Pages range: 123-136

Publisher: American Psychological Association

Publication country: United States

Publication language: English

DOI: https://doi.org/10.1037/emo0000678

Publication open access: Not open

Publication channel open access:

Publication is parallel published: http://hdl.handle.net/10072/389408


Abstract

Changing individuals’ stress mindset has emerged as a technique that may be effective in aiding stress management, but there is limited data on the effects of this technique in managing stress in “real-world” contexts beyond a few days. This study aimed to (a) evaluate the efficacy of a novel imagery-based intervention in changing stress mindset and (b) evaluate the effect of the intervention on stress-related outcomes, compared to a control, after 2 weeks. The study adopted a preregistered randomized controlled trial design.

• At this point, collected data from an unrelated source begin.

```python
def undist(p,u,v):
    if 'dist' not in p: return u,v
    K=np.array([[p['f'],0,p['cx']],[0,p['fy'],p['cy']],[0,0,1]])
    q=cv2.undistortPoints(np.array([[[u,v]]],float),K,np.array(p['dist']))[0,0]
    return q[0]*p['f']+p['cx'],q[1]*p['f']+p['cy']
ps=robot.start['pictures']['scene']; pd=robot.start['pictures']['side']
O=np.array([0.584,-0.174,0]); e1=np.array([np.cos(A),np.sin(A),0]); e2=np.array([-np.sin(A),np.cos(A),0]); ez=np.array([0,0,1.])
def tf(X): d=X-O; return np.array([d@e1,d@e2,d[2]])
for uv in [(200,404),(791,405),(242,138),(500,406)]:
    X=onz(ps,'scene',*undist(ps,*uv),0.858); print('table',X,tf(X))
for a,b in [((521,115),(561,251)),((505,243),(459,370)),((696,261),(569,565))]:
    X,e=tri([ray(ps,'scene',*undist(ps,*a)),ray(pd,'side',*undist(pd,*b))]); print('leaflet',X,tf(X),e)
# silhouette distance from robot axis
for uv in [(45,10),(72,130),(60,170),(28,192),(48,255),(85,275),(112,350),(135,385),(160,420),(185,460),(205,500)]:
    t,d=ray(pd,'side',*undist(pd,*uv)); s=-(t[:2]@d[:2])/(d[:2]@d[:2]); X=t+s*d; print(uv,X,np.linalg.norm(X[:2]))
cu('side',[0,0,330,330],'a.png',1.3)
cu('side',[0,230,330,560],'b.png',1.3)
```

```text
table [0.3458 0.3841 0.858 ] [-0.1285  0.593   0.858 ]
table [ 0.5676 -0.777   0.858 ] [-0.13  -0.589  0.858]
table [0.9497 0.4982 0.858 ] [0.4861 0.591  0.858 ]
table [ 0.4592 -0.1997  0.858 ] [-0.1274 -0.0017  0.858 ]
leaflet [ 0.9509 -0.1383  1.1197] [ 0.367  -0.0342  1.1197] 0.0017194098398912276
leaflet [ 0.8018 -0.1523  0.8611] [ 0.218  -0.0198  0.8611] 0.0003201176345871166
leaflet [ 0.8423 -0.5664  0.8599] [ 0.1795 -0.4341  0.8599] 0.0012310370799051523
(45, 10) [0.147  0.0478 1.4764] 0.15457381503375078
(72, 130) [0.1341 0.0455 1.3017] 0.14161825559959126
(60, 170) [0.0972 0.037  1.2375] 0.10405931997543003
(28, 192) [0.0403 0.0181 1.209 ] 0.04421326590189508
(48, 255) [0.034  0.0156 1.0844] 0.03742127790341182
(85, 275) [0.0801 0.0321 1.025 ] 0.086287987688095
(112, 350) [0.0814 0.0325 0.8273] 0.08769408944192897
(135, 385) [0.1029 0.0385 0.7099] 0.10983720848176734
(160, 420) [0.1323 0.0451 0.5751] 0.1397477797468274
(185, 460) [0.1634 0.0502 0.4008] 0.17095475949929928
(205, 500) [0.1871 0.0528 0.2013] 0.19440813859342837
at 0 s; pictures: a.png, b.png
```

University students (N = 150) attended a research laboratory twice over 2 weeks, receiving the intervention or control condition stimuli in Session 1, and completing measures in both sessions. Academic performance data was collected from university records. Mixed model ANOVAs revealed a large-sized difference in stress mindset among intervention group participants immediately following the intervention and at the follow-up relative to controls. There were also robust effects of the intervention on perceived distress, positive and negative affect, proactive behavior, and academic performance at the follow-up in individuals with high baseline perceived distress, although not in the whole sample. Findings indicate that the intervention is a promising approach for changing individuals’ stress mindset and that changing stress mindset can have beneficial effects on coping with ecological stressors. Future research should use intensive longitudinal designs to examine momentary activation of stress mindset and responses to ecological stress.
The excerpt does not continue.